En effet, au xixe siècle, suite à l'adoption du Code civil, c'est le droit du sang qui prime : la filiation paternelle devient le mode d'acquisition exclusive de la nationalité à la naissance.
C'est une complète novation qui n'a rien, à l'époque, d'à proprement parler ethnique. Sa signification est d'une autre nature. Ce droit du sang exprime la reconnaissance d'un droit de la personne, il est un moyen de libérer l'individu de sa dépendance à l'égard de l'Etat et du roi du point de vue de sa nationalité. Désormais, cette dernière s'acquiert à la naissance par le père et ne se perd pas, si l'on part ensuite résider à l'étranger ou qu'on y procrée. Dans l'esprit de l'abbé Sieyès, la nation, qui doit devenir plus autonome par rapport à l'Etat, est une grande famille et la nationalité se transmet dorénavant comme le nom de famille par la filiation. La reconnaissance du droit du sang peut donc être interprétée comme la première étape de la modernisation du droit de ce qu'on appellera à partir des années 1820 la « nationalité » pour désigner de manière courante le lien juridique entre un Etat et une personne.
Le Code civil marque en quelque sorte la victoire de François Tronchet, un vieux juriste de près de 80 ans, sur Napoléon Bonaparte. Non que ce dernier fût hostile au droit du sang, mais il était partisan d'ajouter ce droit au droit du sol et ce, afin d'embrasser la plus large population, persuadé qu'il était que plus la population était nombreuse, plus la France serait une grande nation.

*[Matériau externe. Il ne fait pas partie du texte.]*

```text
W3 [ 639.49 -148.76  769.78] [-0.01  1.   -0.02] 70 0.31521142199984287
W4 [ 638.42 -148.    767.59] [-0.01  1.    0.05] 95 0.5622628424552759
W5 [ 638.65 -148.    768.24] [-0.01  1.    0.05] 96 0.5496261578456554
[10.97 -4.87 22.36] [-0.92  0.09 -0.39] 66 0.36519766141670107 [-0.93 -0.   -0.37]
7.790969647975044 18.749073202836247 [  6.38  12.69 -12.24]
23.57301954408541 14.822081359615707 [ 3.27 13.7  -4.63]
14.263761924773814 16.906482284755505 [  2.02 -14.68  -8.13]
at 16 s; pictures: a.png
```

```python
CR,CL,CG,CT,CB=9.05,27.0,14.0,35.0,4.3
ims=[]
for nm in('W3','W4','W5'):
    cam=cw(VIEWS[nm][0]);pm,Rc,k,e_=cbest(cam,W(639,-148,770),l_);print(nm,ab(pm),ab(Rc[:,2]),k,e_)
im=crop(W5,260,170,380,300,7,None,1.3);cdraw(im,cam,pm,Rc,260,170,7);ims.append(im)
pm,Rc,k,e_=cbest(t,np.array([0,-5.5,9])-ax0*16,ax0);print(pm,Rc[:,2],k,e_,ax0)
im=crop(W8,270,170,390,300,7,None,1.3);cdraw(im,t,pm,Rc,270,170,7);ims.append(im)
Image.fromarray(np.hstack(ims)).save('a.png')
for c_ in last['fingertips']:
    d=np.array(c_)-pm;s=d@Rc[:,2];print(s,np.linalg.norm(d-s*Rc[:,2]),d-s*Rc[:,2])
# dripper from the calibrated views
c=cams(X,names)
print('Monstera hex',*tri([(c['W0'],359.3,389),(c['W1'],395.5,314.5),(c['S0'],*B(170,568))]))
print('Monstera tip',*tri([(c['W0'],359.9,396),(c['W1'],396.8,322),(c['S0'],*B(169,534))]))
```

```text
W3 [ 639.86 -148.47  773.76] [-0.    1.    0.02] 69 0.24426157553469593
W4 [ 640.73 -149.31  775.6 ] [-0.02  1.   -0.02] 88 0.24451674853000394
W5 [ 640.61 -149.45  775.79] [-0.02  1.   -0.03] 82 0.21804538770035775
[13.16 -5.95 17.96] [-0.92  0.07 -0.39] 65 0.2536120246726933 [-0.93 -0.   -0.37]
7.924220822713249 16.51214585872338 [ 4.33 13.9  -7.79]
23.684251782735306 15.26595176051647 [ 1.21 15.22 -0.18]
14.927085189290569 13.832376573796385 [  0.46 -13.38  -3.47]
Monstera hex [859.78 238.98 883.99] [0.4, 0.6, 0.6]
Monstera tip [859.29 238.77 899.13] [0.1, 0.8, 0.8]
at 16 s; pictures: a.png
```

La novation introduite par le Code civil va être copiée au cours du xixe siècle par la plupart des pays d'Europe continentale, à l'exception des pays sous influence directe britannique où perdurera le droit du sol, soit l'Irlande, le Portugal et le Danemark. Contrairement à ce que l'on pourrait croire, ce n'est donc pas l'Allemagne prussienne qui a inventé le droit du sang, celle-ci n'ayant fait qu'adopter le modèle français !
Jusqu'à quand ce modèle a-t-il perduré ?
La domination du droit du sang perdure jusqu'à la fin du xixe siècle. Entre-temps, la France est devenue un pays d'immigration plus que d'émigration. Il y a, dans les départements frontaliers, où résident beaucoup d'étrangers, une pression pour le retour d'un droit du sol. En effet, les fils d'étrangers, nés en France, ne réclament pas la nationalité française ; ils échappent à un service militaire qui dure parfois jusqu'à huit ans et cela paraît comme un privilège auquel il faut mettre un terme. C'est pour établir l'égalité devant les charges publiques, l'égalité des devoirs entre tous les enfants nés en France que le droit du sol est rétabli. Mais il ne s'agit plus tout à fait du même droit que sous l'Ancien Régime. Lorsqu'un enfant naît en France de parents étrangers, il devient Français à sa majorité. S'il est né en France d'un parent déjà né en France, le nouveau-né est Français dès sa naissance. On prend en compte, pour attribuer la nationalité, l'éducation dans la société, la résidence passée et non, comme dans l'ancien droit, la résidence présente et future qui était signe de l'allégeance. Une conception que nous avons conservée jusqu'à nos jours.